The Ojai Vineyard is located in southern California 100 miles north of Los Angeles and south of Santa Barbara 30 miles. Although it is less than 10 miles from the Pacific Ocean, Red Mountain often blocks ocean breezes. The summer weather tends to be warm and dry. Planted in early August 2017 from small potted plants, grafted on 101-14 rootstock. The vine spacing is 5.5’ between the rows and 5’ between vines in the row on a VSP trellis with a fruiting wire with 4 sets of catch wires. A drip irrigation wire with two 1/2 gallon per hour drippers per vine.

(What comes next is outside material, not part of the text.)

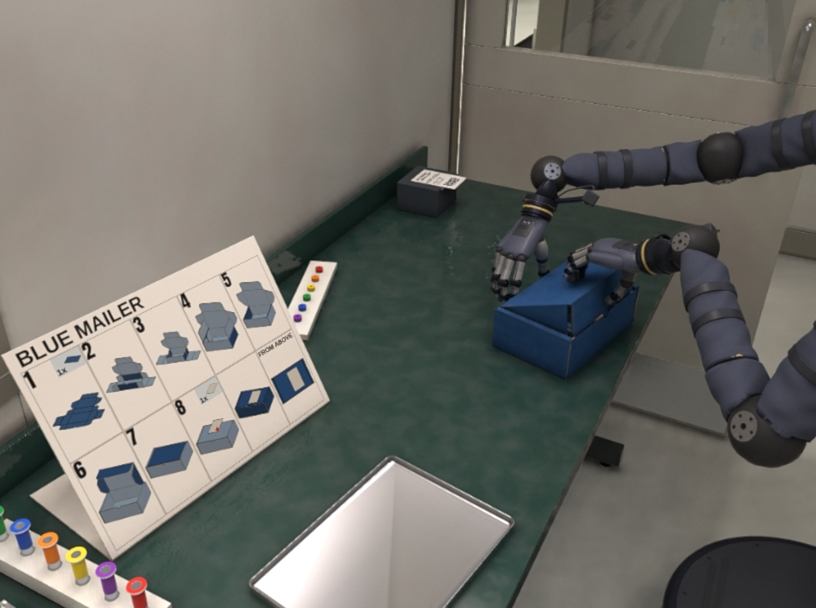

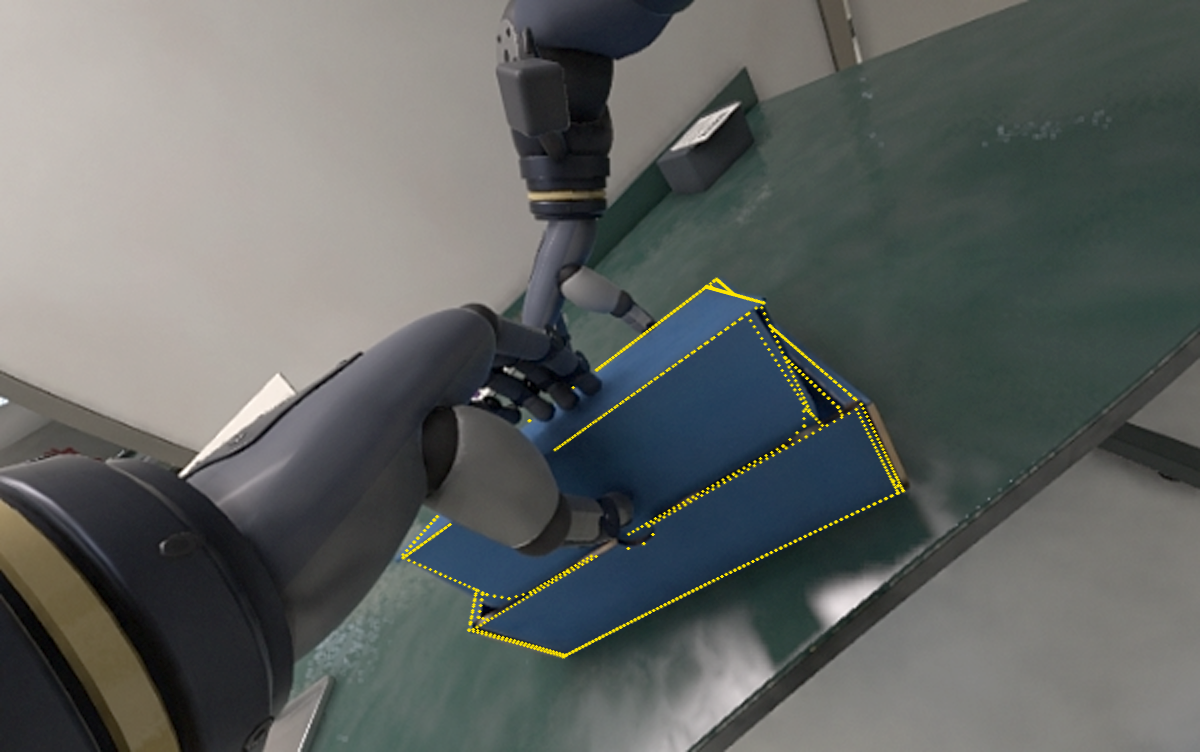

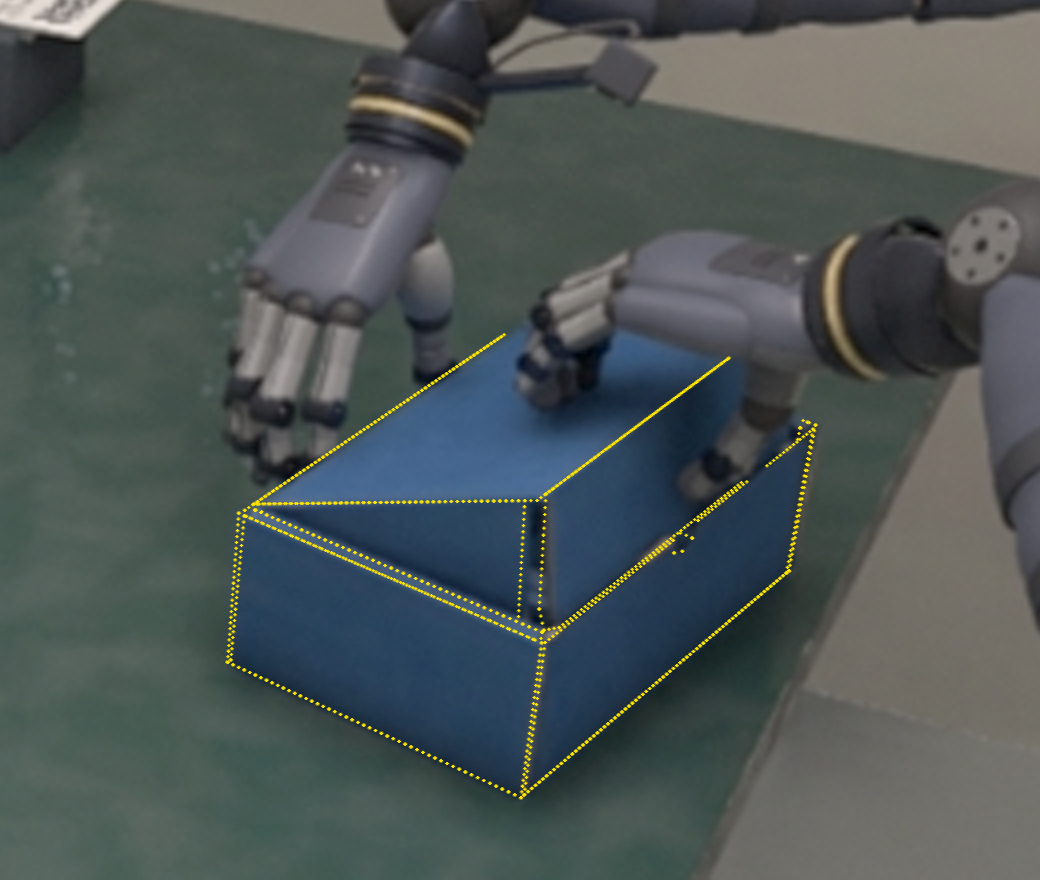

The soil is loamy with Monterey shale two to four feet below the surface. In 2019 the vines were irrigated generously in the spring and the irrigation was cut to the amount needed to maintain the canopy after the shoots reached the top of the trellis. At harvest there was some leaf drop in the fruit zone. 2019 was our first harvest from these vines.

2019 was an unusually mild growing season with a late bud break, no extreme heat, and the powdery mildew pressure was high. Except for a few clusters, none was found on the fruit. The vineyard is grown using organic culture, sulfur used early and other materials later in the season.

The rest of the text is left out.